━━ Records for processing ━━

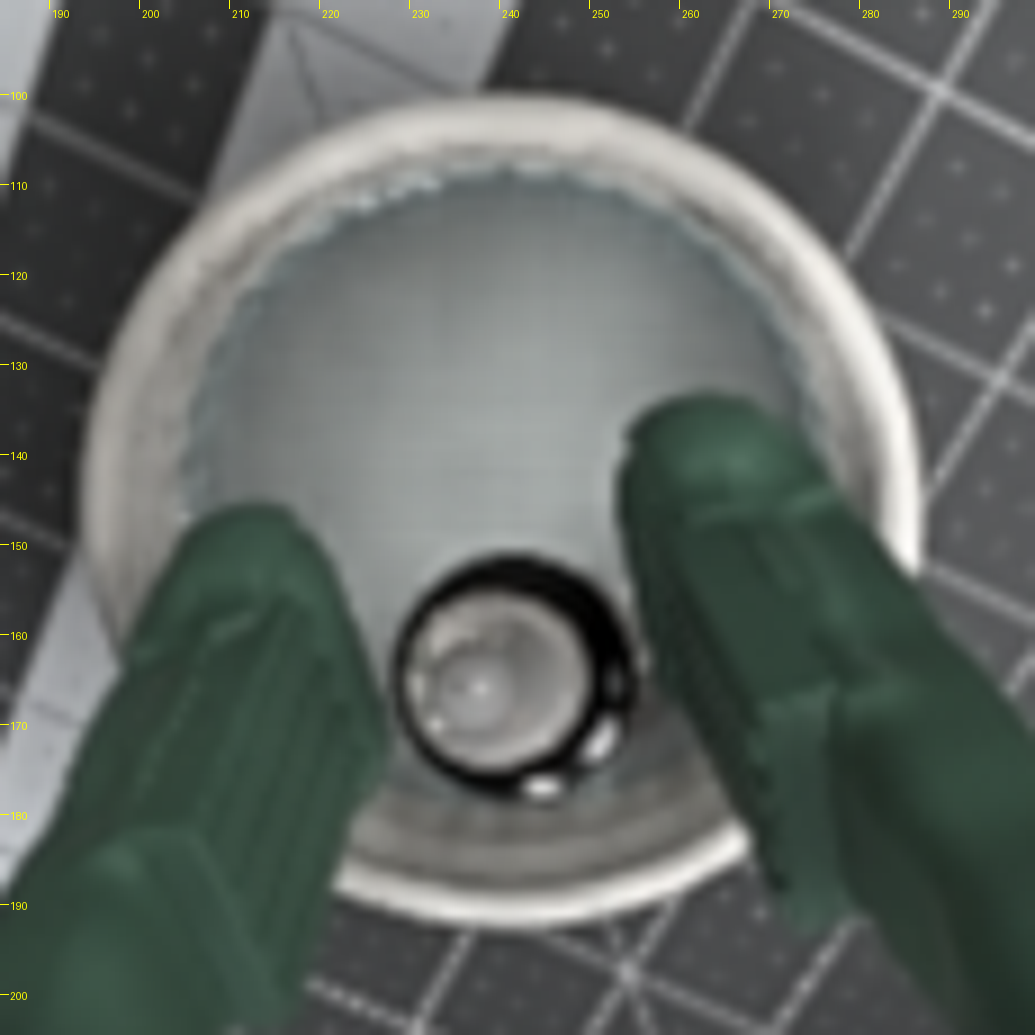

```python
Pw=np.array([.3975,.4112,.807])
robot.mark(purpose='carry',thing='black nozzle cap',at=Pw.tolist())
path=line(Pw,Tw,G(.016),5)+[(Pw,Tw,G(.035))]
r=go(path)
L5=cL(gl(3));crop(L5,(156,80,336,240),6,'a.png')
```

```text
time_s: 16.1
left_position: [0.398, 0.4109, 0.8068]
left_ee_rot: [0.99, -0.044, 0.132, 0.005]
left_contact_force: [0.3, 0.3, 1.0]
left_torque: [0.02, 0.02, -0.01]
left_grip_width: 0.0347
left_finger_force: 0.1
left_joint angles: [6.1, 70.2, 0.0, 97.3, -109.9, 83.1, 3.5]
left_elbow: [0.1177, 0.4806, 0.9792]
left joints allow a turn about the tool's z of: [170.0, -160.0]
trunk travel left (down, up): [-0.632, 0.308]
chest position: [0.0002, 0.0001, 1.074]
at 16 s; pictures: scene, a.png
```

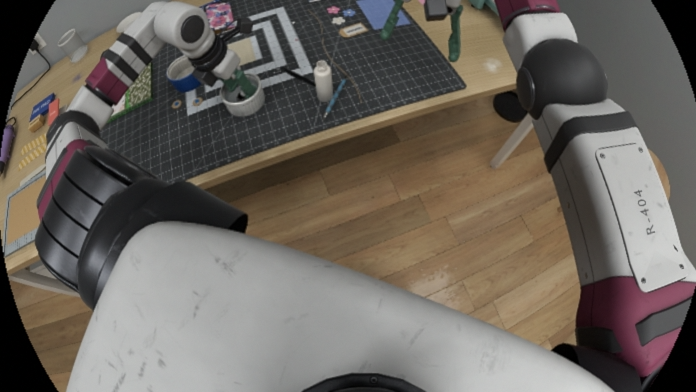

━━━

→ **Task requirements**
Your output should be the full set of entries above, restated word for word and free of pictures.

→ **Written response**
```python
Pw=np.array([.3975,.4112,.807])
robot.mark(purpose='carry',thing='black nozzle cap',at=Pw.tolist())
path=line(Pw,Tw,G(.016),5)+[(Pw,Tw,G(.035))]
r=go(path)
L5=cL(gl(3));crop(L5,(156,80,336,240),6,'a.png')
```

```text
time_s: 16.1
left_position: [0.398, 0.4109, 0.8068]
left_ee_rot: [0.99, -0.044, 0.132, 0.005]
left_contact_force: [0.3, 0.3, 1.0]
left_torque: [0.02, 0.02, -0.01]
left_grip_width: 0.0347
left_finger_force: 0.1
left_joint angles: [6.1, 70.2, 0.0, 97.3, -109.9, 83.1, 3.5]
left_elbow: [0.1177, 0.4806, 0.9792]
left joints allow a turn about the tool's z of: [170.0, -160.0]
trunk travel left (down, up): [-0.632, 0.308]
chest position: [0.0002, 0.0001, 1.074]
at 16 s; pictures: scene, a.png
```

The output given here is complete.